Por este tiempo, cuando el país se apresta a firmar un tratado de paz que busca imperiosamente poner fin a más de cincuenta años de guerra, es muy común la pregunta sobre si la sociedad está preparada para recibir a la población que se insertará a la vida civil y ha estado durante décadas en las filas de los movimientos subversivos. Por supuesto que la escuela es un escenario que albergará buena parte de estos nacionales que retomarán su formación académica que hace algunos años abandonaron por diversos motivos, niños y jóvenes que dejaron de lado el maletín escolar y los libros de fábulas, las crayolas con que pintaban sus sueños e ilusiones, para empuñar armas que, con tinta de sangre, graficarían un desastre nacional.
Quiero empezar la reflexión de hoy manifestando que desde la escuela los maestros debemos apoyar esta noble iniciativa, aun con los altos costos que tendremos que asumir: impunidad, poder político, condonaciones judiciales y buena parte del ordenamiento institucional de la Nación. Y aunque son claras las alternativas, no tenemos otra opción, al menos sensata, que conduzca a consecuencias deseables: ya conocemos el precio de la guerra y llevamos más de cincuenta años enfrentando el conflicto armado sin resultados efectivos, de modo que no apostar por la paz sería condenar a las actuales y futuras generaciones a la hostilidad, la barbarie y la violencia.
La escuela es una institución que debe estar muy bien preparada para asumir los retos del postconflicto. Podría decir que, no obstante todo lo que le falta para desempeñar bien su misión, hoy es de las instituciones que mejor lo está, sencillamente porque llevamos muchos años viviendo bajo los efectos no solo de la guerra, sino también de cuanto fenómeno afecta a la sociedad colombiana. No olvidemos que la escuela es una muestra de país, tal cual, y que todos los bichos sociales que infectan la vida nacional se dan cita en los escenarios escolares: violencia, muerte, extorsión, secuestro, microtráfico, descomposición familiar, maltrato infantil, matoneo, prostitución, desempleo, paramilitarismo, abandono y discriminación. Estos fenómenos, sin duda, hacen presencia en la cotidianidad escolar; basta con repasar los titulares de prensa, noticieros y periódicos para evidenciarlo.

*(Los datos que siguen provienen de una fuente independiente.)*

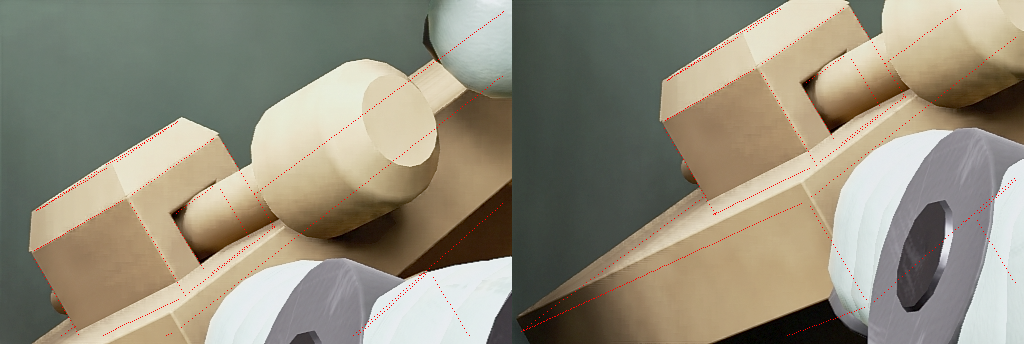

Cualquier menor de edad que haya incursionado en actos delictivos probablemente no recibe hoy la efectiva atención del Estado para llevar a buen término su proceso de recuperación, tampoco las garantías suficientes para que su familia lo acoja, lo acompañe, le provea su manutención básica y le brinde afecto y cariño de hogar. Por razones normativas tampoco puede estar privado de su libertad. Sin embargo, sí tiene garantizado su cupo en la escuela; y no es que no esté de acuerdo con garantizar el derecho a la educación de los menores de Colombia por encima de cualquier condición, lo que reclamo es que esta responsabilidad y titánica tarea no se puede dejar solo en manos de los maestros. En efecto, el Estado debería contar con un músculo institucional muy fuerte que, desde lo terapéutico, lo asistencial, lo judicial y lo familiar, acompañe a la escuela en este gran propósito; hoy es palpable la soledad que experimentan los maestros para atender adecuadamente a esta población.
Finalmente, deseo reclamarles al Gobierno Nacional y a nuestro Parlamento un gesto de sensatez con la educación, que aprovechemos estos momentos de reformas y acondicionamiento de las instituciones del Estado para que se provea a la escuela de las condiciones necesarias y suficientes y pueda responder efectivamente a este reto que impone el postconflicto; queremos asumir la responsabilidad que nos demanda la Patria con la pacificación del país, pero requerimos que la institución escolar sea fortalecida para hacer frente a tan noble y digna misión.